Interessant denke ich mir und lese los. Und wundere mich. Denn was die Kollegen da vom englischen Mutterblatt übersetzt haben, ist großartig kolportierte Unternehmens-PR. Sie ist heute auch in der englischen Ausgabe erschienen – und auch dort nicht durchdachter.

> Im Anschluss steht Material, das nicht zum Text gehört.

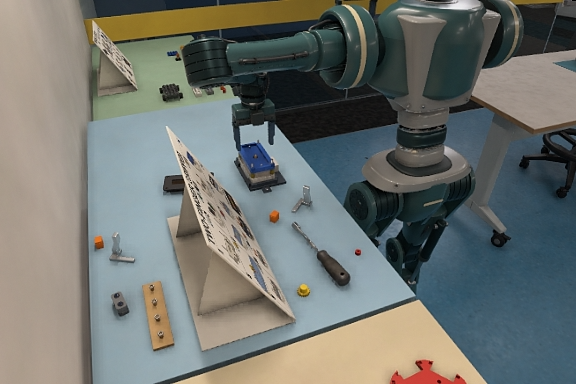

Es geht um ein Startup namens Omnifone, dessen Angebot Musicstation Musik aufs Handy liefern will. Für 2,99 Euro pro Woche dürfen die Nutzer so viel Musik herunterladen, wie sie mögen. Aber: Nur auf ihr Handy, die Lieder sind nicht übertragbar. Mit an Bord: Nokia, Sony Ericsson, Motorola, Samsung, 30 Handynetze und die Musikfirmen Universal, Sony BMG, EMI und Warner.

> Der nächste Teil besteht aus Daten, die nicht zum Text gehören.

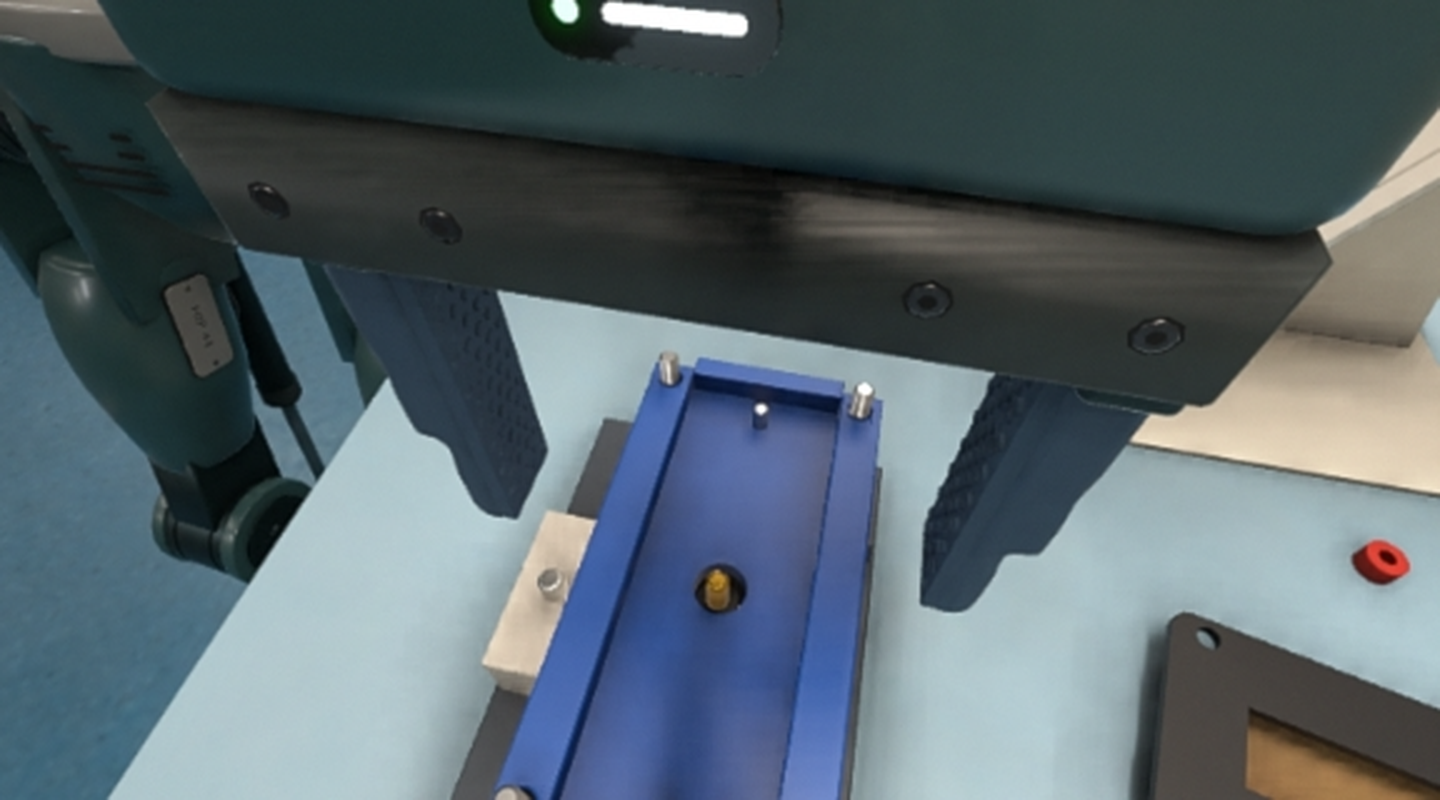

Dieses Konsortium rühmt sich nun, schneller auf dem Markt zu sein als das Iphone. Toll. Aber eine Software mit einem erheblichen Abo-Preis und einer Abschottung gegenüber anderen Medien als Bedrohung für eine Design-Ikone, die nicht allein wegen ihrer Musikspielerfähigkeiten gekauft wird? Das ist grandioser Unsinn. Die „FT“ hat sich vor den Karren der Unternehmenskommunikatoren spannen lassen. Natürlich kann man über Musicstation berichte – aber bitteschön dann doch mit Einordnungen wie der Tatsache, dass Musik-Abo-Dienste noch nie funktioniert haben.

Erschreckend aber ist: Die „Financial Times“ ist nicht allein.

Reuters, 12. Februar (leider auch übernommen bei unserem Online-Angebot, ebenso unter anderem von der „Frankfurter Rundschau“ und „Welt“):
Mobilfunkbranche will iPhone mit Musikdienst Paroli bieten… Die großen Musikverlage und 23 Mobilfunkkonzerne blasen mit einem gemeinsamen Musikdienst zum Angriff auf das iPhone von Apple.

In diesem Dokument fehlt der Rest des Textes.